What You Need to Know About Paving in Cold Weather

Doug Enright 

If you’re driving down the road and hit a pothole, you’ll usually curse and pray that no damage has come to your car. Year after year, you might get frustrated as your city ignores potholes and cracks that could potentially be dangerous to drive on and cause damage to your vehicle. You may wonder why the city never does anything about them and how long can this keep going on before citizens take up arms and protect the city’s lacking empathy.

Here's What to Know About Paving in Cold Weather

However, in many places across the US, asphalt repairs and paving projects can’t take place during the winter. Why? Because it’s cold.

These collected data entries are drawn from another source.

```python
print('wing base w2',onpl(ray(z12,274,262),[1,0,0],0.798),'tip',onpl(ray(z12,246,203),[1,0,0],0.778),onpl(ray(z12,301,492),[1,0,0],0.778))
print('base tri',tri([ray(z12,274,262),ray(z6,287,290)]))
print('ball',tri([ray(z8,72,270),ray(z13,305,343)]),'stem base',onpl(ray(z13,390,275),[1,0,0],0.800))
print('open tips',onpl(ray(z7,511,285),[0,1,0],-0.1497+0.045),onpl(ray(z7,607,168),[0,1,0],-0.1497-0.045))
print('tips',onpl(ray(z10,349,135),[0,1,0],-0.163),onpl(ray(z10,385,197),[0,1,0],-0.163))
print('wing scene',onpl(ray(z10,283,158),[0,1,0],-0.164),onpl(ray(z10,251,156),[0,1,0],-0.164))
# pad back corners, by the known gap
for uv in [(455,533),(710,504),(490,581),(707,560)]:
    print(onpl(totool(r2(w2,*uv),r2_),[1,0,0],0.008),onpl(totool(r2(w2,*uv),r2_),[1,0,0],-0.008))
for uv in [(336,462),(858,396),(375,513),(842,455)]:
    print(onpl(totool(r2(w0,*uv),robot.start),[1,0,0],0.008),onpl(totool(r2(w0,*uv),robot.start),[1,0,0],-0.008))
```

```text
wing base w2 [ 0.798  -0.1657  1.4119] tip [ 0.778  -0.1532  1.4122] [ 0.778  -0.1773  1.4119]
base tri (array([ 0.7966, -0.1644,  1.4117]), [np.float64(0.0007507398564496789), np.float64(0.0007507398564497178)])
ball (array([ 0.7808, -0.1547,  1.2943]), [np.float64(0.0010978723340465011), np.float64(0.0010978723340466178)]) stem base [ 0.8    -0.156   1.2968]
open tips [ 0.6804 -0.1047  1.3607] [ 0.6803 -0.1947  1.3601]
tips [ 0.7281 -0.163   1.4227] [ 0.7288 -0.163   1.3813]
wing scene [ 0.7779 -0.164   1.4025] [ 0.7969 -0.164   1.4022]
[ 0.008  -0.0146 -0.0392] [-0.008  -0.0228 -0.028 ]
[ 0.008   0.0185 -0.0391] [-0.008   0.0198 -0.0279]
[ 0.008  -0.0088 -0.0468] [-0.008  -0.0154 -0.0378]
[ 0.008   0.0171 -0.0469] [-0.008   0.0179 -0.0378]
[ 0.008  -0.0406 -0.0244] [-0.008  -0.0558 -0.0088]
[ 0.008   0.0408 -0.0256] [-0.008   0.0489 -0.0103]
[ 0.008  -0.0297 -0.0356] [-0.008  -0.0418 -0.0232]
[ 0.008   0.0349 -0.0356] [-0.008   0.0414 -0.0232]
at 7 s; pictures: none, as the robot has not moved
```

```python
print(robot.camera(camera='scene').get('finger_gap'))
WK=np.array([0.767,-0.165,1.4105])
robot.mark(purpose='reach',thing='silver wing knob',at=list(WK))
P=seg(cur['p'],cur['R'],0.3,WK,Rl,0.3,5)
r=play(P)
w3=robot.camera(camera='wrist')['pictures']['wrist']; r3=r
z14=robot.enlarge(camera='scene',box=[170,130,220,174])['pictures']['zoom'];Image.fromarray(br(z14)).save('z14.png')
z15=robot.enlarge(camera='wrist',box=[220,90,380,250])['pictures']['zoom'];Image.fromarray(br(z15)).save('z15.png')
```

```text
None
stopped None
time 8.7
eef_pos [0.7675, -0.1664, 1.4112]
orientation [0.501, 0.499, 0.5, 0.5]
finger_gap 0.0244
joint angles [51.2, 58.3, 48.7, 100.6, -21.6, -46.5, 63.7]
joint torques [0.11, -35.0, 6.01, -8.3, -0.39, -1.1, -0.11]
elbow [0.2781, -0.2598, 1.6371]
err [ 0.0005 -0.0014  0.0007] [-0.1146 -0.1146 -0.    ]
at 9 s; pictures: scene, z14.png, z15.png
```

Some forms of asphalt, many that have to do with the creation and upkeep of roads, can’t be mixed, set or sealed during winter because of the cold and snow. Certain types of asphalt, most notably the hot mix asphalt, can’t be set in winter because of the temperatures needed to set it properly.

If you live in an area that sees cold or snow, this is why winter can be one of the most frustrating times to drive locally. You’ll see parking lots, streets and driveways in dire need of replacement and repair. They get worse during the winter, especially as people have to drive over them to get to and fro. It may be frustrating, but there’s really nothing the city can do until the spring. That’s why when the weather warms up and the cold is behind a place, you’ll see asphalt companies just about everywhere.

If you live in an area that’s prone to cold, snow and bad weather during winter, do what you can to avoid areas you know are damaged. This will save you time and frustration having to put your vehicle in the shop. Potholes can be especially damaging to cars, even causing accidents. If you can avoid them, do so at all costs. If you can’t, do your best to avoid them by turning to the side or switching lanes. Until the spring is here, the best you can do is avoid potholes and cracks in the asphalt roads you drive on every day.